I am feeling pessimistic today. Even though I understand all of the admonitions that oral arguments are generally not determinative of a final outcome, and even though there were small glimmers of possibility that at least two justices might understand what it means to strike the Affordable Care Act in its entirety, it's also true that I paid a visit to the comment sections of my previous posts, where I saw people hoping they would strike it in the hopes of getting something better.

This triggered my pessimism, because there is no way that killing the Affordable Care Act will lead to something better. It will mean more people die, more people do not get treatment for chronic illness, that more people go to emergency rooms, and finally, that the entire health care system is at risk of blowing up altogether.
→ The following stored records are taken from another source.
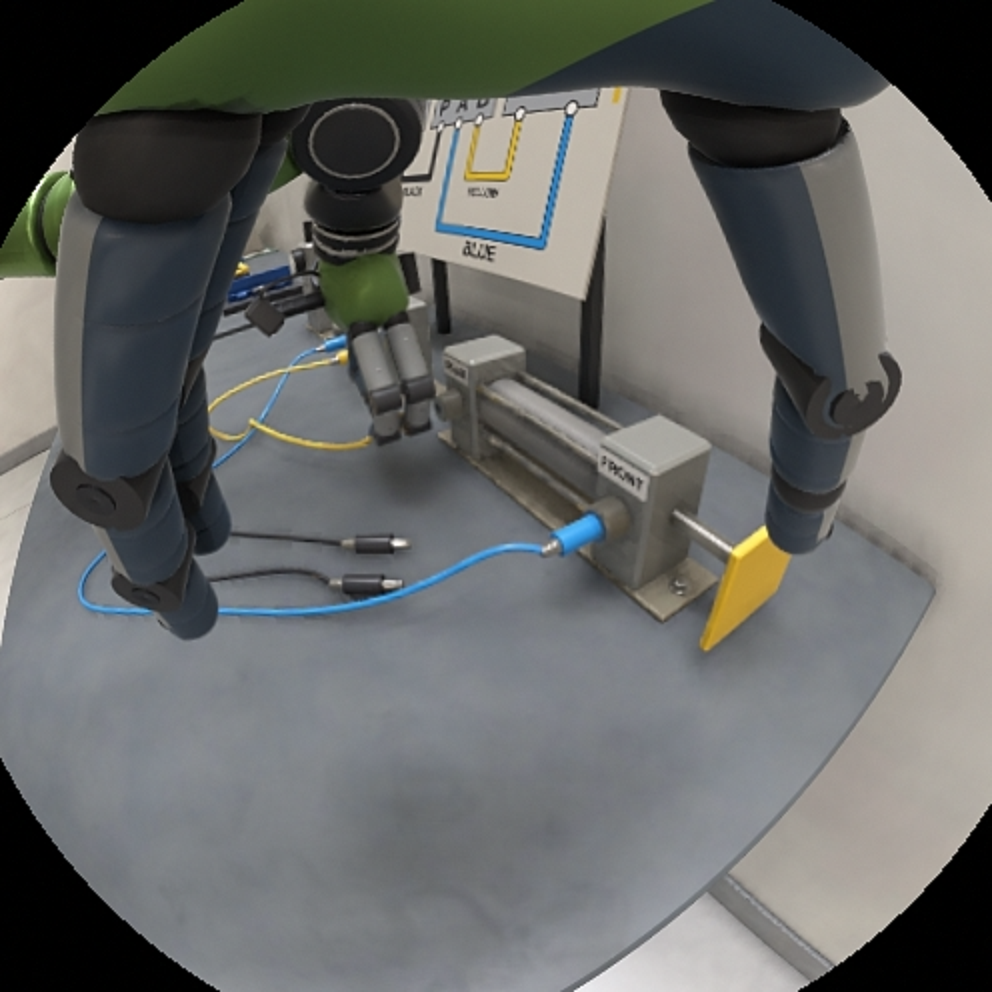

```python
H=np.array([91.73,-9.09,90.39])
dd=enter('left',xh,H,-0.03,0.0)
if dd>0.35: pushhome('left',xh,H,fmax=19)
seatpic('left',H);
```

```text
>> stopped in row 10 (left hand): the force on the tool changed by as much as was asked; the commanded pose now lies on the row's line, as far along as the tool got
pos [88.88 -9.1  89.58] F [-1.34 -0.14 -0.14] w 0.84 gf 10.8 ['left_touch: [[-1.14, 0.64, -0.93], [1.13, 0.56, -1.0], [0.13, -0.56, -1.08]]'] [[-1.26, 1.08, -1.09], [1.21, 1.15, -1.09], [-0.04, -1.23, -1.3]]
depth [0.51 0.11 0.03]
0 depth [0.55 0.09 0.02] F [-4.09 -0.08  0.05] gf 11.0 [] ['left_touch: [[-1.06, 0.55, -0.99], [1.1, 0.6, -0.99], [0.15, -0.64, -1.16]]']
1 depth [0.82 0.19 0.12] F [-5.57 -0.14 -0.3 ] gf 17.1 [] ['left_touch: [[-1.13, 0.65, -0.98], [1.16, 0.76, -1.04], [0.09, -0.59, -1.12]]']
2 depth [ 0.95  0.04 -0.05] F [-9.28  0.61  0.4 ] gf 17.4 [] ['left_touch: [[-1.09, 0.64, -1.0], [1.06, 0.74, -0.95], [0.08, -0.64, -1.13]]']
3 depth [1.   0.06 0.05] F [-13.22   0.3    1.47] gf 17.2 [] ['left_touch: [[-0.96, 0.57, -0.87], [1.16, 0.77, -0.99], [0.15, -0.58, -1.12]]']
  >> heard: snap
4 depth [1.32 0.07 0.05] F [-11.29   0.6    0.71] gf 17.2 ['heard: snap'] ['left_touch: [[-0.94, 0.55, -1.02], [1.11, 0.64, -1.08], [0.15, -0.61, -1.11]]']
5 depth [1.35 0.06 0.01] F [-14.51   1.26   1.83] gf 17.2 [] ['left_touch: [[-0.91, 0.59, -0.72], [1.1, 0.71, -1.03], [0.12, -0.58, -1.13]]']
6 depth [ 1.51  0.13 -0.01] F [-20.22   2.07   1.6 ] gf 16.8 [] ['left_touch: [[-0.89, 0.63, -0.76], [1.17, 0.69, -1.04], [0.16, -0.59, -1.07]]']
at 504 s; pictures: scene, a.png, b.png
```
It will mean that the conservatives forever control our health care system and access to it.

Conservatives' vision for the future is one where we are all enslaved in one way or another. We're either enslaved to our corporate masters so we can have health insurance, even those who might innovate or create if they had the freedom to do it and still be able to go to the doctor, or we're enslaved to our bodies, which might fail us for no reason other than a genetic defect, or environmental reasons, or a virus, or just fate. They see liberty as something to be controlled by the privileged few, by the wise men (and yes, I do mean men) in their counting-houses who dole out "opportunities" to make them and their friends richer.

On the other side, liberals' vision for the future is one of community, where we attend to those basic needs of our society collectively. Education, health care, roads, public safety. These are all areas where we believe government can be most effective, freeing individuals to pursue whatever path to prosperity or satisfaction they wish.

One is cynical; the other hopeful. And right now, it would appear the cynics are winning the message war.